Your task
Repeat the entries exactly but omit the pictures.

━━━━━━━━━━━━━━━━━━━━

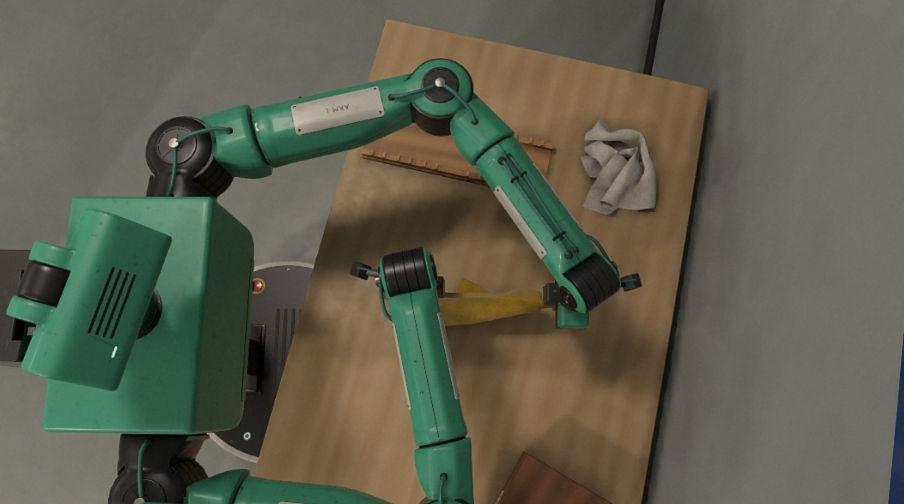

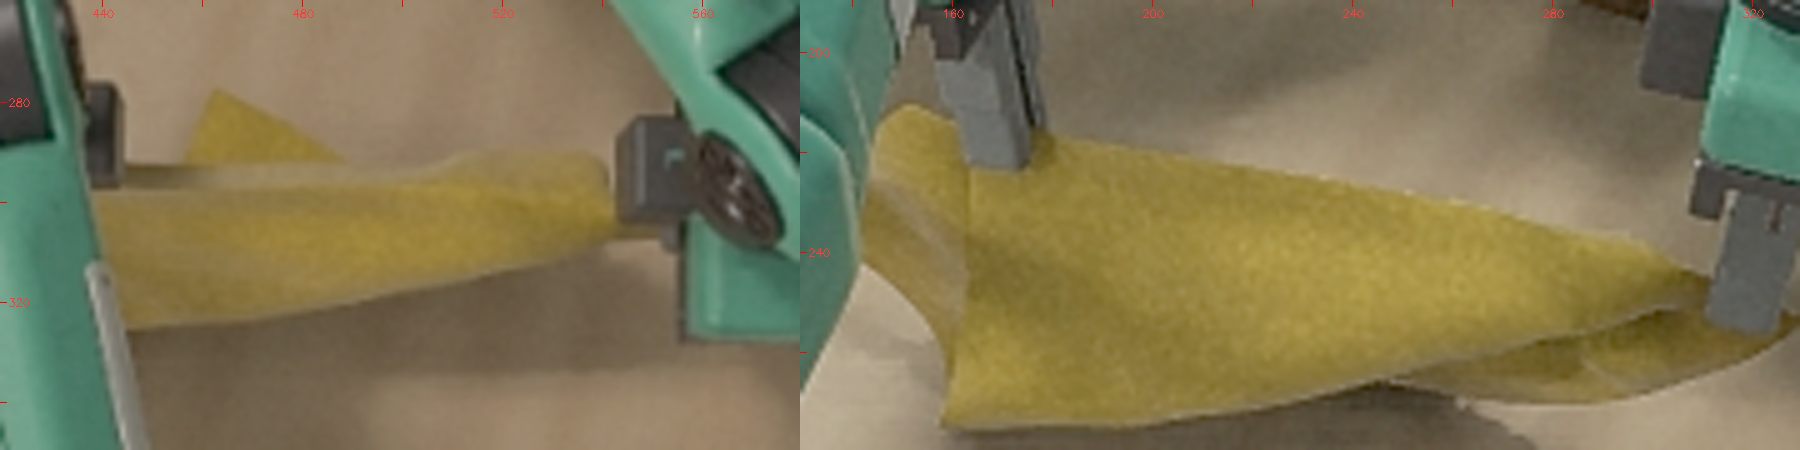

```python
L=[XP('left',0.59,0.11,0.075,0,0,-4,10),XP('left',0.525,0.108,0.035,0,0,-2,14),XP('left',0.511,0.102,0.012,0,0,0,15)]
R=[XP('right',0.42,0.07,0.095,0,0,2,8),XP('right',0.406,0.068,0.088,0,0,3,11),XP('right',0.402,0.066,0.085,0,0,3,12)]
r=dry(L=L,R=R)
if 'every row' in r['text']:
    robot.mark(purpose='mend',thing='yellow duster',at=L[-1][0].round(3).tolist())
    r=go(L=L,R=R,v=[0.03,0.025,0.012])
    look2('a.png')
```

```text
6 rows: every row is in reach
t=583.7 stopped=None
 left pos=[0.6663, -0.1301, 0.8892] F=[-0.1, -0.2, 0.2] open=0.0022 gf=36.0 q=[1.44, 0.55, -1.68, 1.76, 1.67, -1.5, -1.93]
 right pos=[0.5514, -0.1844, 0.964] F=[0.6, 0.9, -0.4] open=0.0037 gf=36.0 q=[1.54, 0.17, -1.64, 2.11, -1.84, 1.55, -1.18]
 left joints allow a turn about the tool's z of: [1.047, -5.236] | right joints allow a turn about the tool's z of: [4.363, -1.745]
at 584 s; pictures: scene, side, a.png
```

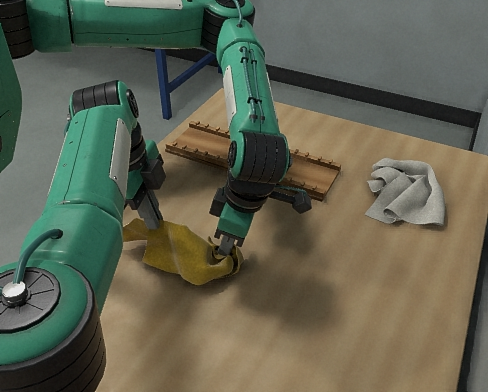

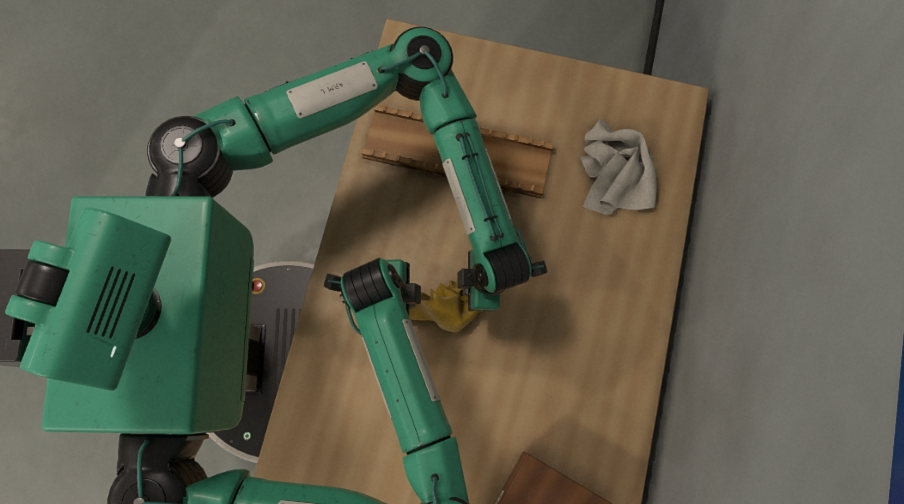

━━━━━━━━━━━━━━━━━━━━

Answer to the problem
```python
L=[XP('left',0.59,0.11,0.075,0,0,-4,10),XP('left',0.525,0.108,0.035,0,0,-2,14),XP('left',0.511,0.102,0.012,0,0,0,15)]
R=[XP('right',0.42,0.07,0.095,0,0,2,8),XP('right',0.406,0.068,0.088,0,0,3,11),XP('right',0.402,0.066,0.085,0,0,3,12)]
r=dry(L=L,R=R)
if 'every row' in r['text']:
    robot.mark(purpose='mend',thing='yellow duster',at=L[-1][0].round(3).tolist())
    r=go(L=L,R=R,v=[0.03,0.025,0.012])
    look2('a.png')
```

```text
6 rows: every row is in reach
t=583.7 stopped=None
 left pos=[0.6663, -0.1301, 0.8892] F=[-0.1, -0.2, 0.2] open=0.0022 gf=36.0 q=[1.44, 0.55, -1.68, 1.76, 1.67, -1.5, -1.93]
 right pos=[0.5514, -0.1844, 0.964] F=[0.6, 0.9, -0.4] open=0.0037 gf=36.0 q=[1.54, 0.17, -1.64, 2.11, -1.84, 1.55, -1.18]
 left joints allow a turn about the tool's z of: [1.047, -5.236] | right joints allow a turn about the tool's z of: [4.363, -1.745]
at 584 s; pictures: scene, side, a.png
```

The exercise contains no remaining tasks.